1. Check if your computer matches the GPU version.
Device Manager view.
Check the official website for a match. Address:/cuda-gpus **
2. Go to NVIDIA and check the version of your computer** to see.
If you can, you can uninstall the original version and install the new one. Installation address/cuda-toolkit-archive
Next, enter the NVIDIA installation process, in this installation process, I began to directly select the streamlined installation, but due to VS reasons, resulting in the normal installation, so I switched to a customized installation method, and the VS checkmark to remove, it can be installed normally, as for the installation of the CUDA directory, we can default to install in the C disk.
After the installation is complete, it is time to configure the environment variables. The environment variables are configured as shown below.
Verify that the installation was successful.
mounting
strike (on the keyboard)/rdp/cudnn-download You can choose to download download cudnn, but here you need to register an account, and then the questionnaire before you can download the page, anyway, step by step operation can be.

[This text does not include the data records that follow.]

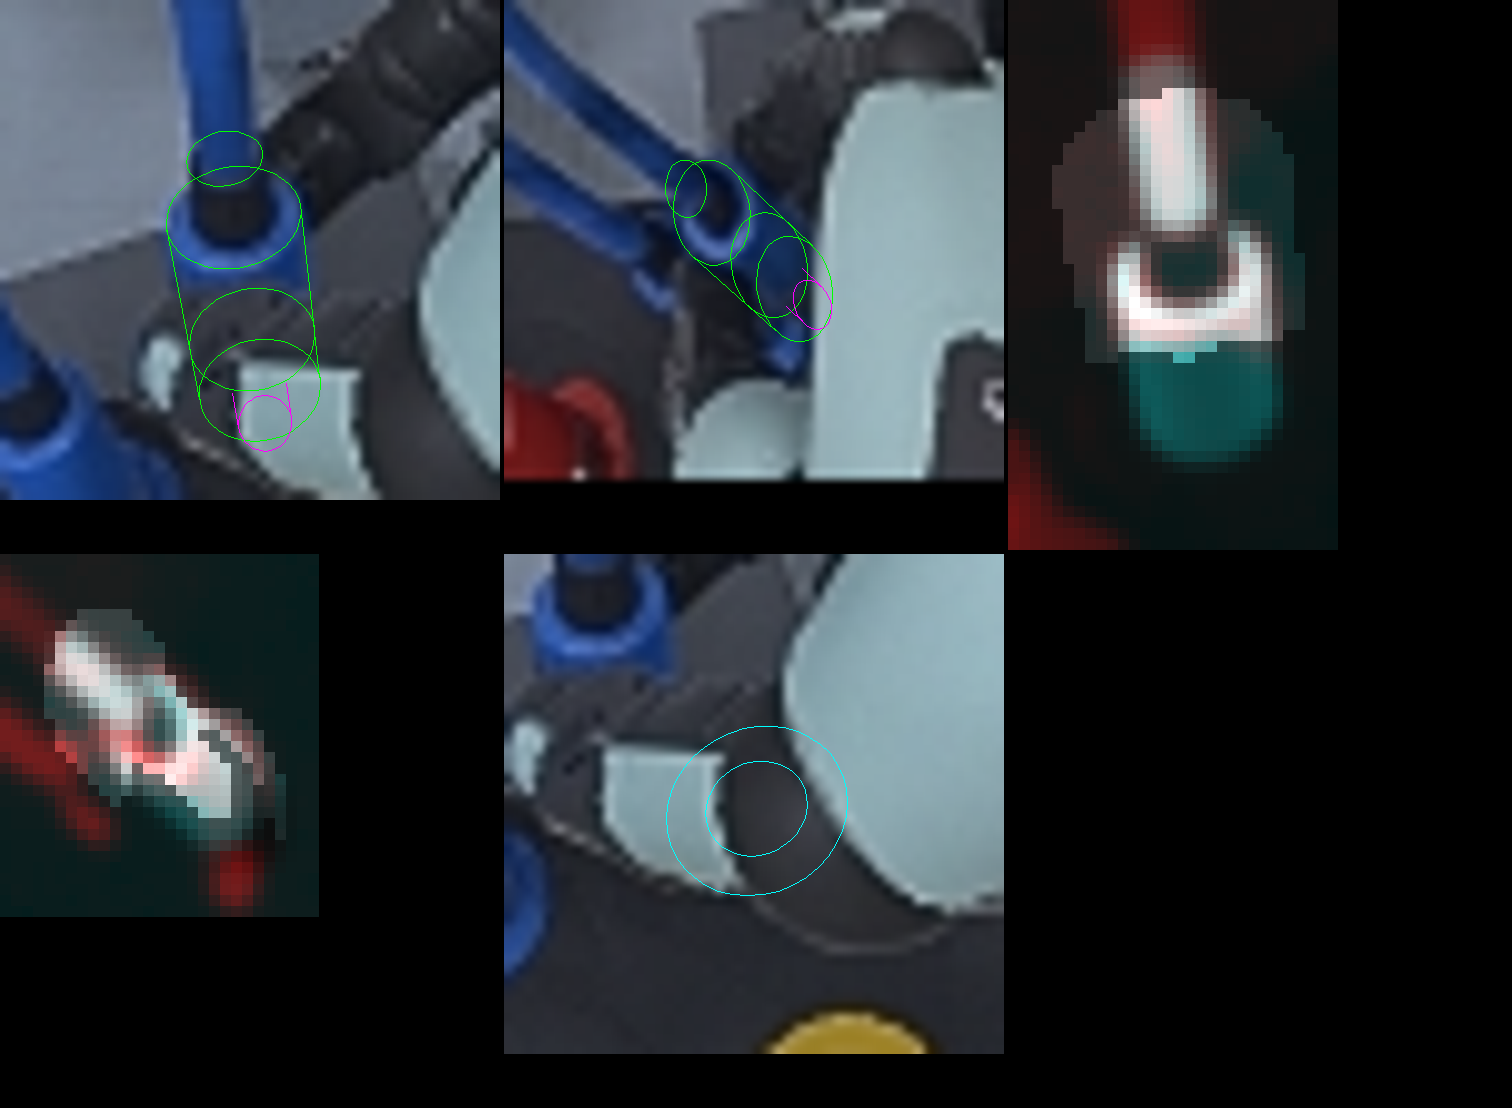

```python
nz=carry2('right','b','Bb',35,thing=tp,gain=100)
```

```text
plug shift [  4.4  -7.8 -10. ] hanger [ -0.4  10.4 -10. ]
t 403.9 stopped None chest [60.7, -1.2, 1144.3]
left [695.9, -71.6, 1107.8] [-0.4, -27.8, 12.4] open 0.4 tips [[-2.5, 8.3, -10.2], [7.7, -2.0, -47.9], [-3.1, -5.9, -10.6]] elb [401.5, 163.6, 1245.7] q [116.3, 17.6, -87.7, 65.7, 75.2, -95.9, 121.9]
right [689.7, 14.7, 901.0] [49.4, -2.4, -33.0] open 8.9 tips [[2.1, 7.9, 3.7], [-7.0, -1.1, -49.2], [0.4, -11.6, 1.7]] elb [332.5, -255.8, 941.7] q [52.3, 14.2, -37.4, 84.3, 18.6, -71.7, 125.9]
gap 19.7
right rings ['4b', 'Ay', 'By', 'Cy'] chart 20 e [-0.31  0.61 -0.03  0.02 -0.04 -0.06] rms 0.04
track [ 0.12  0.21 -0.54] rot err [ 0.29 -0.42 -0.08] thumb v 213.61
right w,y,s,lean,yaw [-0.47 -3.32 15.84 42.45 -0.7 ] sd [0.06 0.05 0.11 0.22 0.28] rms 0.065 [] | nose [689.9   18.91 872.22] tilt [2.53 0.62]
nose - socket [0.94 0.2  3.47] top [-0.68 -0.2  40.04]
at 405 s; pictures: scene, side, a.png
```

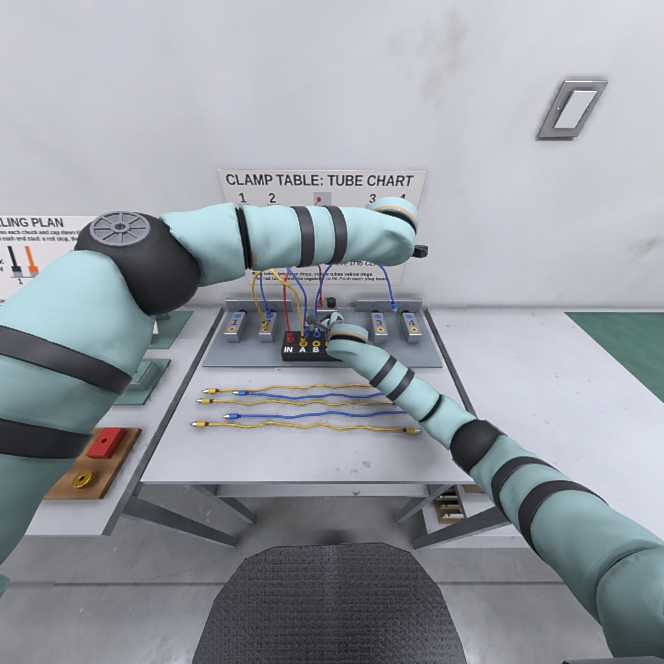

Remember to match here, or the installation will fail at a later stage. After downloading, unzip it, copy the bin, include, and lib files inside the CUDNN package directly to the CUDA installation directory, and then directly overwrite the installation.
This is the end of the cuda, cudnn installation success!
**4. Installation of anacond
Keep clicking next.
The first unchecked will work. The exact process can be seen/article/
5. Install pytorch
If you install tensorflow, the previous steps are exactly the same. Only the installation password is different. Here we only describe the installation process of pytorch in detail.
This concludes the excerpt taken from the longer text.